The government was also responsible for the minimum wage, individualisation, the £100-a-week old-age pension and (with a little help from the courts) taxi deregulation. It also oversaw the historic Belfast Agreement which, let's be blunt, the previous Rainbow administration could not have delivered in a month of Good Fridays.

Come election time 2002, the government had an impressive report card to present to voters, who responded accordingly. Those achievements served to neutralise some not insubstantial negatives, including the tribunals, the O'Flaherty affair and quality-of-life issues.

The problem for the Fianna Fail/PD coalition is that it continues to run into controversies (what government doesn't? ) but this time around, it has few positives to counteract them. Fianna Fail deputies are understandably worried about how the government's handling of the statutory rape crisis will damage their support. But surely the lesson of 1997-'02 is that, if the government is otherwise performing, the electorate will forgive and forget.

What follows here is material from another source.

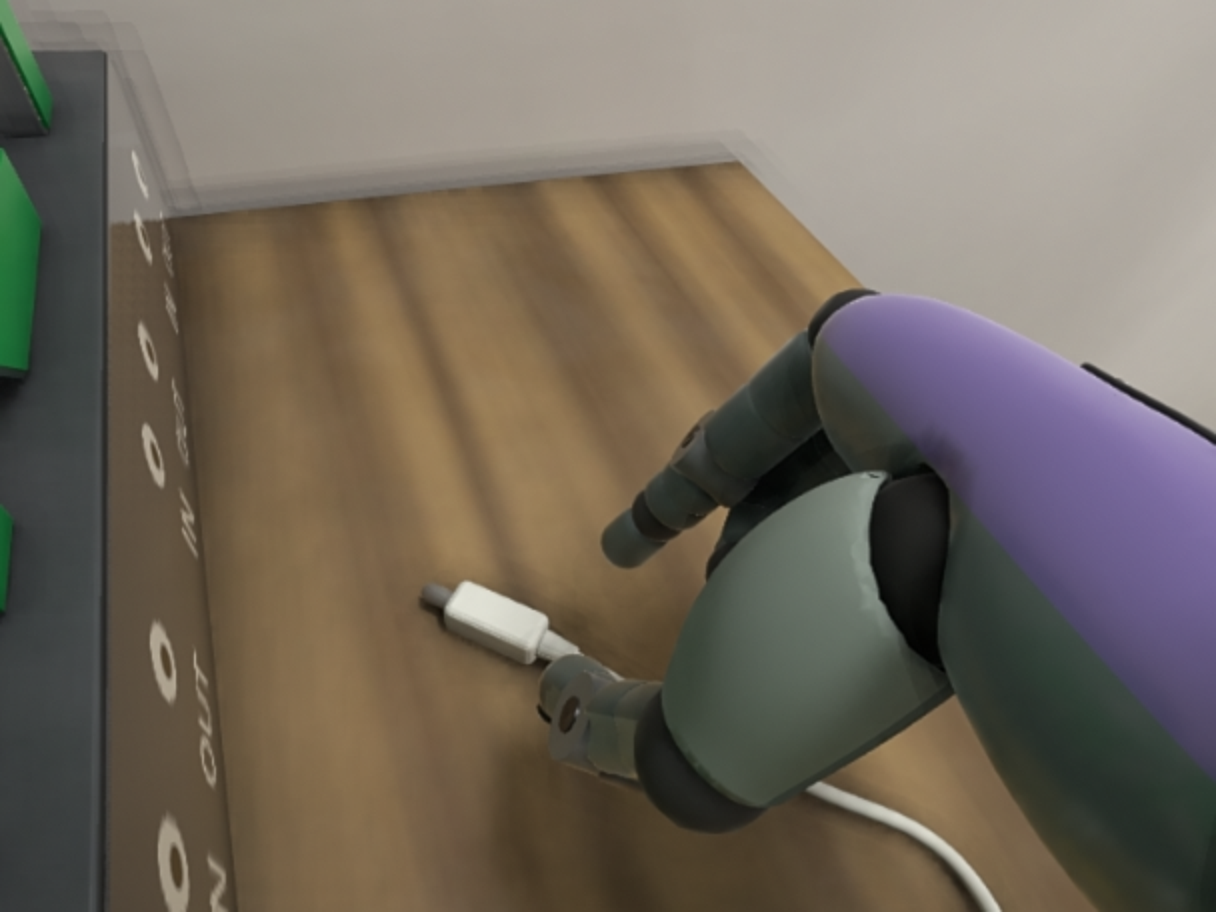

In 2000, at the height of the O'Flaherty affair, there were widespread predictions the electorate would be waiting in the long grass for the government. But the electorate has better things to be doing that hanging around in long grass. There was considerable anger about O'Flaherty being nominated to the EIB, but two years later, the electorate voted for who it thought would provide best government.

Voters are not stupid. They know that the statutory rape issue and the nursing home illegal charges could have happened to any government. But it becomes a problem when such crises are regarded as reflecting the government's general incompetence. And that is certainly the current perception.

The harsh reality for FF/PDs is that they have little or nothing to show for the last four years. We can all point to the disasters: the health service; electronic voting; decentralisation; the aforementioned statutory rape fiasco and the second Dublin Airport terminal fiasco. But what have been the big achievements of the government since 2002? What has their big idea been?

Leaving aside the reasonable handling of the economy/public finances . . . a necessary but not sufficient criteria for government . . . it is difficult to think of anything major. Both government parties have been largely bereft of innovation.

This lack of achievement is at the root of the government's current unpopularity. Imagine, for example, if a Dublin metro line or two were due to be opened next year (as could and should have happened), or if hundreds of new buses had appeared in the capital city, or if the vested interests in the health service had been taken on and defeated, or a radical energy alternative to oil had been adopted, or if the government had asserted the primacy of the public good over private property in relation to housing. Would we still be talking about Fianna Fail losing 20 seats in the next election? No chance.

The reality is that too many ministers and the government as a whole have underperformed since 2002. If Fianna Fail and the PDs lose the next election . . .

a highly plausible scenario . . . it will have more to do with their failure to deliver than their handling of statutory rape.

Twelve months to an election . . . feck all done, a helluva lot to do.